But the opening of the Australian and Asian markets today will be the test of whether investors believe the actions are sufficient and swift enough to restore confidence.

Some analysts expressed disappointment that the G7 plan did not include immediate actions or deadlines, although there is speculation in the US that the Treasury Secretary, Henry Paulson, will begin injecting capital into US banks by the middle of this week.

Australia has already taken some actions recommended by the G7 plan. The Prime Minister, Kevin Rudd, has announced plans to “broaden” a deposit insurance scheme for account holders over the weekend.

After the G20 meeting, Mr Swan left open the possibility that Australia may take further action, including direct injections into financial institutions and further cuts in interest rates.

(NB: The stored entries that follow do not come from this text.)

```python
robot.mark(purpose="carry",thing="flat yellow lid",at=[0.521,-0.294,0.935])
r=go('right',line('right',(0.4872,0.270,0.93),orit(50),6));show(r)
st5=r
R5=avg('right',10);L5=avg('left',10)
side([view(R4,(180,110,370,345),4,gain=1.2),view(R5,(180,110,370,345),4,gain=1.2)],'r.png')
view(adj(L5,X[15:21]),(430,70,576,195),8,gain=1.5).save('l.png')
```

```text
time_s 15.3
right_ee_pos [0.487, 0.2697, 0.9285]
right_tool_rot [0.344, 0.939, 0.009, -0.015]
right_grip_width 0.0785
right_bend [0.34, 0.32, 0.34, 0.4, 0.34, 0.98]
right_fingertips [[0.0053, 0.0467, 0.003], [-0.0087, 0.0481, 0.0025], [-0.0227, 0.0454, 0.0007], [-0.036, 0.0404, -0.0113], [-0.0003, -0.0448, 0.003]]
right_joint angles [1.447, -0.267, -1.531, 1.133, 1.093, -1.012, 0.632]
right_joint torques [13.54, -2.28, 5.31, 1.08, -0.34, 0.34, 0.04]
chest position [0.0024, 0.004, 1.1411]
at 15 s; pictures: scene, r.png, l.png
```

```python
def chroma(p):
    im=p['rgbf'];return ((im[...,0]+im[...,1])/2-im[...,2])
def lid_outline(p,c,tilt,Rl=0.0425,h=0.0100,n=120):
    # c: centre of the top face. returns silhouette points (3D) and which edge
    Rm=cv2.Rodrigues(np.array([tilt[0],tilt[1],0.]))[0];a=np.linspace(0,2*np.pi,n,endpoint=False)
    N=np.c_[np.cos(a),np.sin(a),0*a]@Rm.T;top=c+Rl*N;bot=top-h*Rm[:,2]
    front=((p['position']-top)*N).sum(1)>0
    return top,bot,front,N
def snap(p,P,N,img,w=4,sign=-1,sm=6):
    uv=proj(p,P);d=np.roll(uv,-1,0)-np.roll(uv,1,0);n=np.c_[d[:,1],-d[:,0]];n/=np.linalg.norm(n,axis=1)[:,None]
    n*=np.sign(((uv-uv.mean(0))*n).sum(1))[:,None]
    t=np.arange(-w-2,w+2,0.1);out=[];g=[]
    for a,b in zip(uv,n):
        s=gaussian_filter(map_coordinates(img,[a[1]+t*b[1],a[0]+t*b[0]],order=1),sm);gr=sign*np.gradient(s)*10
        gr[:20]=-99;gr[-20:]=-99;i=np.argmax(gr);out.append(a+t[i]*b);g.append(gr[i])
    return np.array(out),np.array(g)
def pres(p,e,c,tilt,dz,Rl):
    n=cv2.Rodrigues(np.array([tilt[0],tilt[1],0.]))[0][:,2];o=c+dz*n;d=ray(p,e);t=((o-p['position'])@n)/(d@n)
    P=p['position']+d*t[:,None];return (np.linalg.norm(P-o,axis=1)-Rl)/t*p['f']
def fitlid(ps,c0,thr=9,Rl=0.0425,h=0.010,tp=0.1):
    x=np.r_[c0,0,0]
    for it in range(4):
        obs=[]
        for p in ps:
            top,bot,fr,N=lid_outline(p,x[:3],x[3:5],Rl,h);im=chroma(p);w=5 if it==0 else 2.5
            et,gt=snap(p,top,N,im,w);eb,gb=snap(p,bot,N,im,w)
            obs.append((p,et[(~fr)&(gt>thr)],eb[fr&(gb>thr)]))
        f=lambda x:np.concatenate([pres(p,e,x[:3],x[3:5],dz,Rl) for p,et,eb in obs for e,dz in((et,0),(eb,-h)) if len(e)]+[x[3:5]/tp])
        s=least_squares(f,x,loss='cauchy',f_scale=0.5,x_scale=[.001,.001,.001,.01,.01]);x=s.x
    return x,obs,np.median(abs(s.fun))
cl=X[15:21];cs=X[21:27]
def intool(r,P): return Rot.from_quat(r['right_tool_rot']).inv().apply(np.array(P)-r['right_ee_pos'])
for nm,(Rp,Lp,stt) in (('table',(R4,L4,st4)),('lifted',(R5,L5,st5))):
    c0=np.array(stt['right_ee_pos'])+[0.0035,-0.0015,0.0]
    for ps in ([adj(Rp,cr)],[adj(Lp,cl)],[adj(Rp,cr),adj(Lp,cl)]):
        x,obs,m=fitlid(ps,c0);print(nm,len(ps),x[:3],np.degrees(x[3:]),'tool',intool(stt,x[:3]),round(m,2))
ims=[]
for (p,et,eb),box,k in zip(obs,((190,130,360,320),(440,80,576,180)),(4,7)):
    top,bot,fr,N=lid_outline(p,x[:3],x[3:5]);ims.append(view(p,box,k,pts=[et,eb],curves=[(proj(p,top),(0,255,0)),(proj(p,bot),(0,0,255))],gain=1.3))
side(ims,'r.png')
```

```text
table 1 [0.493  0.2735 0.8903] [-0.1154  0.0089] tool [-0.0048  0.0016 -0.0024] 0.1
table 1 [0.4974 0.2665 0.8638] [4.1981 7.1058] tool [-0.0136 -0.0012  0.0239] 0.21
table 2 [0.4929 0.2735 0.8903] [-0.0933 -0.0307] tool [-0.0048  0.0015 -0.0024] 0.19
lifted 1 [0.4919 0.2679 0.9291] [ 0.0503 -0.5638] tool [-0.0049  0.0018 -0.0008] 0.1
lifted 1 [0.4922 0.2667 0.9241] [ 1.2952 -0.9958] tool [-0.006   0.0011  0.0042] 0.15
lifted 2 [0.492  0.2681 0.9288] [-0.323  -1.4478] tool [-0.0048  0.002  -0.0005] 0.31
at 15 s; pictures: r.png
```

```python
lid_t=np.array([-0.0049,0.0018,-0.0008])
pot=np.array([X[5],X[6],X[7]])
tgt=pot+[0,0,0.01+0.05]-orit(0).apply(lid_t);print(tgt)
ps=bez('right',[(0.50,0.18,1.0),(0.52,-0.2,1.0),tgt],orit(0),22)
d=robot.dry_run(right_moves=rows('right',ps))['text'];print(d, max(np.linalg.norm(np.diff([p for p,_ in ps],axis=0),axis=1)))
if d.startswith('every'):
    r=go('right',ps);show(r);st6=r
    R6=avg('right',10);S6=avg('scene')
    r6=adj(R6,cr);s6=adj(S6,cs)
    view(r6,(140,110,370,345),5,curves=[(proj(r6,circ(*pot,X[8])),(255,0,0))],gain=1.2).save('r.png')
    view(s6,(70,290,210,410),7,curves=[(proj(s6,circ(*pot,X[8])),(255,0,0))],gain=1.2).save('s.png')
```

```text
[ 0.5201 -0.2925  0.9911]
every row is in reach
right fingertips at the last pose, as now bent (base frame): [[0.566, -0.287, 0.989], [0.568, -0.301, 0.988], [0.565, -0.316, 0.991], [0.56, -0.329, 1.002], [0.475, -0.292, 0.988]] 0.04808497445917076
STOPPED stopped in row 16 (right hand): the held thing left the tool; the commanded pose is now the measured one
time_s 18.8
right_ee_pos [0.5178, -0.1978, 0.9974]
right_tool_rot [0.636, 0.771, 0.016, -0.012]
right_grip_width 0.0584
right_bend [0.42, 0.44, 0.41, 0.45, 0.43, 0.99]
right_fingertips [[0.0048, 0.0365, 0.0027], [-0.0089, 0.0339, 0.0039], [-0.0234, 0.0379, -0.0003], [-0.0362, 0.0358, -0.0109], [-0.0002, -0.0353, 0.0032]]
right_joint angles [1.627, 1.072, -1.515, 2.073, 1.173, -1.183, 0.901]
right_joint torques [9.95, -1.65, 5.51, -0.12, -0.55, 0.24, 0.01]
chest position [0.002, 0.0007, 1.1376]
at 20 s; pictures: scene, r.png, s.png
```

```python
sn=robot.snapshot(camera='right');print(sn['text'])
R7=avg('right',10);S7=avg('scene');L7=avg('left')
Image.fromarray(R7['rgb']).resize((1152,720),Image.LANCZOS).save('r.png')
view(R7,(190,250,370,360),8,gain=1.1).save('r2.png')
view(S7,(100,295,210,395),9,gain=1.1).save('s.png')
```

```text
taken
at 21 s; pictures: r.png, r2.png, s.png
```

“I am not going to pre-empt events; everything is on the table. But I make this point: our banks are well capitalised and there’s a world of difference to where they are and many other financial institutions in the world,” Mr Swan said.

“We are sensibly evaluating all approaches that are being taken elsewhere in the world. We have more room to move in terms of monetary and fiscal policy than most other countries and that will stand us in good stead.”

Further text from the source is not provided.